Preparation and thermogenic performance of monodisperse ferromagnetic Fe/SiO₂ nanoparticles for magnetic hyperthermia and thermal ablation*

Ferromagnetic nanoparticles have great potential to be used in the field of magnetic hyperthermia and thermal ablation due to its high saturation magnetization (M_s) and high heating efficiency. In this paper, monodisperse spherical α-Fe₂O₃ nanoparticles were prepared by hydrothermal method using FeCl₃, NaHCO₃ and Na₂SO₄ as reactants. Then monodisperse Fe/SiO₂ nanoparticles with core/shell structure were obtained by coating SiO₂ on the surface of α-Fe₂O₃ nanoparticles and reducing at 500℃ in hydrogen atmosphere. The diameter of Fe core is about 230 nm and the thickness of SiO₂ coating is about 75 nm.
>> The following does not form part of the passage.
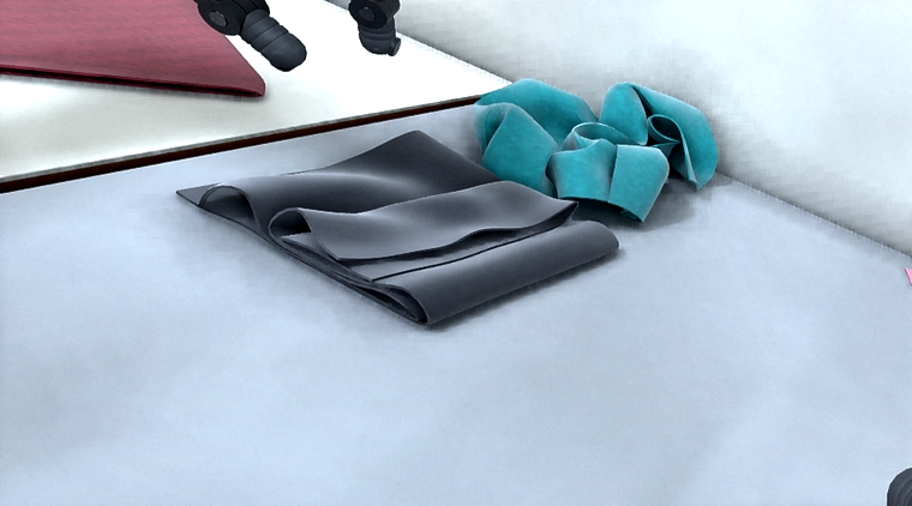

Magnetic measurements show that Fe/SiO₂ nanoparticles exhibit typical ferromagnetic properties with M_s about 132.5 emu/g at 25 ℃. As-obtained Fe/SiO₂ nanoparticles have higher heating efficiency than superparamagnetic ferrite nanoparticles. The high heating ability of the Fe/SiO₂ nanoparticles is estimated to be related to the hysteresis loss and Brownian relaxation mechanism during alternating magnetization. The results show that Fe/SiO₂ nanoparticles are promising for the applications of magnetic hyperthermia and thermal ablation.